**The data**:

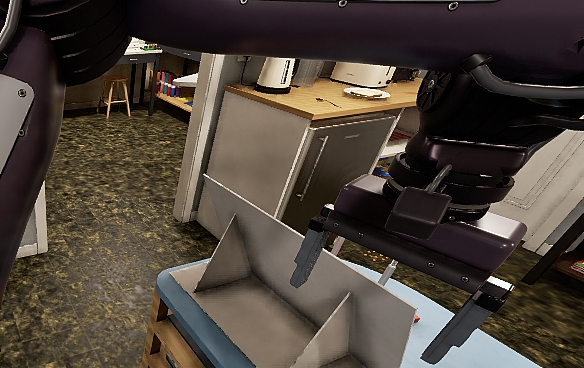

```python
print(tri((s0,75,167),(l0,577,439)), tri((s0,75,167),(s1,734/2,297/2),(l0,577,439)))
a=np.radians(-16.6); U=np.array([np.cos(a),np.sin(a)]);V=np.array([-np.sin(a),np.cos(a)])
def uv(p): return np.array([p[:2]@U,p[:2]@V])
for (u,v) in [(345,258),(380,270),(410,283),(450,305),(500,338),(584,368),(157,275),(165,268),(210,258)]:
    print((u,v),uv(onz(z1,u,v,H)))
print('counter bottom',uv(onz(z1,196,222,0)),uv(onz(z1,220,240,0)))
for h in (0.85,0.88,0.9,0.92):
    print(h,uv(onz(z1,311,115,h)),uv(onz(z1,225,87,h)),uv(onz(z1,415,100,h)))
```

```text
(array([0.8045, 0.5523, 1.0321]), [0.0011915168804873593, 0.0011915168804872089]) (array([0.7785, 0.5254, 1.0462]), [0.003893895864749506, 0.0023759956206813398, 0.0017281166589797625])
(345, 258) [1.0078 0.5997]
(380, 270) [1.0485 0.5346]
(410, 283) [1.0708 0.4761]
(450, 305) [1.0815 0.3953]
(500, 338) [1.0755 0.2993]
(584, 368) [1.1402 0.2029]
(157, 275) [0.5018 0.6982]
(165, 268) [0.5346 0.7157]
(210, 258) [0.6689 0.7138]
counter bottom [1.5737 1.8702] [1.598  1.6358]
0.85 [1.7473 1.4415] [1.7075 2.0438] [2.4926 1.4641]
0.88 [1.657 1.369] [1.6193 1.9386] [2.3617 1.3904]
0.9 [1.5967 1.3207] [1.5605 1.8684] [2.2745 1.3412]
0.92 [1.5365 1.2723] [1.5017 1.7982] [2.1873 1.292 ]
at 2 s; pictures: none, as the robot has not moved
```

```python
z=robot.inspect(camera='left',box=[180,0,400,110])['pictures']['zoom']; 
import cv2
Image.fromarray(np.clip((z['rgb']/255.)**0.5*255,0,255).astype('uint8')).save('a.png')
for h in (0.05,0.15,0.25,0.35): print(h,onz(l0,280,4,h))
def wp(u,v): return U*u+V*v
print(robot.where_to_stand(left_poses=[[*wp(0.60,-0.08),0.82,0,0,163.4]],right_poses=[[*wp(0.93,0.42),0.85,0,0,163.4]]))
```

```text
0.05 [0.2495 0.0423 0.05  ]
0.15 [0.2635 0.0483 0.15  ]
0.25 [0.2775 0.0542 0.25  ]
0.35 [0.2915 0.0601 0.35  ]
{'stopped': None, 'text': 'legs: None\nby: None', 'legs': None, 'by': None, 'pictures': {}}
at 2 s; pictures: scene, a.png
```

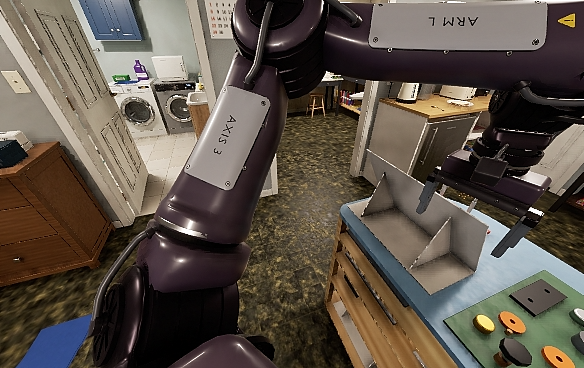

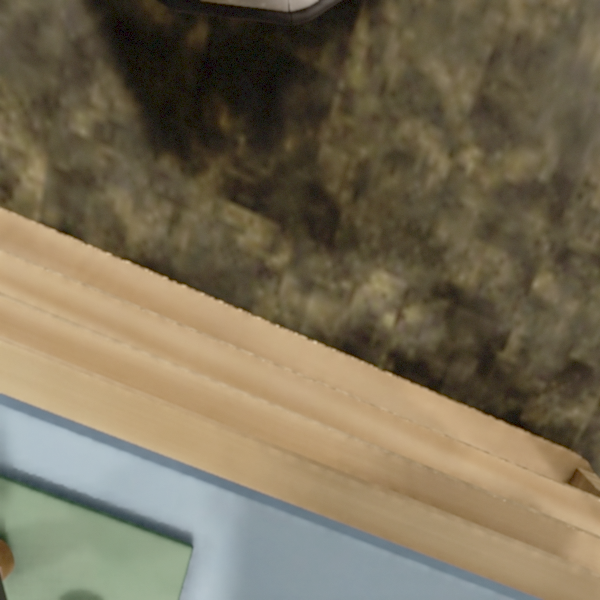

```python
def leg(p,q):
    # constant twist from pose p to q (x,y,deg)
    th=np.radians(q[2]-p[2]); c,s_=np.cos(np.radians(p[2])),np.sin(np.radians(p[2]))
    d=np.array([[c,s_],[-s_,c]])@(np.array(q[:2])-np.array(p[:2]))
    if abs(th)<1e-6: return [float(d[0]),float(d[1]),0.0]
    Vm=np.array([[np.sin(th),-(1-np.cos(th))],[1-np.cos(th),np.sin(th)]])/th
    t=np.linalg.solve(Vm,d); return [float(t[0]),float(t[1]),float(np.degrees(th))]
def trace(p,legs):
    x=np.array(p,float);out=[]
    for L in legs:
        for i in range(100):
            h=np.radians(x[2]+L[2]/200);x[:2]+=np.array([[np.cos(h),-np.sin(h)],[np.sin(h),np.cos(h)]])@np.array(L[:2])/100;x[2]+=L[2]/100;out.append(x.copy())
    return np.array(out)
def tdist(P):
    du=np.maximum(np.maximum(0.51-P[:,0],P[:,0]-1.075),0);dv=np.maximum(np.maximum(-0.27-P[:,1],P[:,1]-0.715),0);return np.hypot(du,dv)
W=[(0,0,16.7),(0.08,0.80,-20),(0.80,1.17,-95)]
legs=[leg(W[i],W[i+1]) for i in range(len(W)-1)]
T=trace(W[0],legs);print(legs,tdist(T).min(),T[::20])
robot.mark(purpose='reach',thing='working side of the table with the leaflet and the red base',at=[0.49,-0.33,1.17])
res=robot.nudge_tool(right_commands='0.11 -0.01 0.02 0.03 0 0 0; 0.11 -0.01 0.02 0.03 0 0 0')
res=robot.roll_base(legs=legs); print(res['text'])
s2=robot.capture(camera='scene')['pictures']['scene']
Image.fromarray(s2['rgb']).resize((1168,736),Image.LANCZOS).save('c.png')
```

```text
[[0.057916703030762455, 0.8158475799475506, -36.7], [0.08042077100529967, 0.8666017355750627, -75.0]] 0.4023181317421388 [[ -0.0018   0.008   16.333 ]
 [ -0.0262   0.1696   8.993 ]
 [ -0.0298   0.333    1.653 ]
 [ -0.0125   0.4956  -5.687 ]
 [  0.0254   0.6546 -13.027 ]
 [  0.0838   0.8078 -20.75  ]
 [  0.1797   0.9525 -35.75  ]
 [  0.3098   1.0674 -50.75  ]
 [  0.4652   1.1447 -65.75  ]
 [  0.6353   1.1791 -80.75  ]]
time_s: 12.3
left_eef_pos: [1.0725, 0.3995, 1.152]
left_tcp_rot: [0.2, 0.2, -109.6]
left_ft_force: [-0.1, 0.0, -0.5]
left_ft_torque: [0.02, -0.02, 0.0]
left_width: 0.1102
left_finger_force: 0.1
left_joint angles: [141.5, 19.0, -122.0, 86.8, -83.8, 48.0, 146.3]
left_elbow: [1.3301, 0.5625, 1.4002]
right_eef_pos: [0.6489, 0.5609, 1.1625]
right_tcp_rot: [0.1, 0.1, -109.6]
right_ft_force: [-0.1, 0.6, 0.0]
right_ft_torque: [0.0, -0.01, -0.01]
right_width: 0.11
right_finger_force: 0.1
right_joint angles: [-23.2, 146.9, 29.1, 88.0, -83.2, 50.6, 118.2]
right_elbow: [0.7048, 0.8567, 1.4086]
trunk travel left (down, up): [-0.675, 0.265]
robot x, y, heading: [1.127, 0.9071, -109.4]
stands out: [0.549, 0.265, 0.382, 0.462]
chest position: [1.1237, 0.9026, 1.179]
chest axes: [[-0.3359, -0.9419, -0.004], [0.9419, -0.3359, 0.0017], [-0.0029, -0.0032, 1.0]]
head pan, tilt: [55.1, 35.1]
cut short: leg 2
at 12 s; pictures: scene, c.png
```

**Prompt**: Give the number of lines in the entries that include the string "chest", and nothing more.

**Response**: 2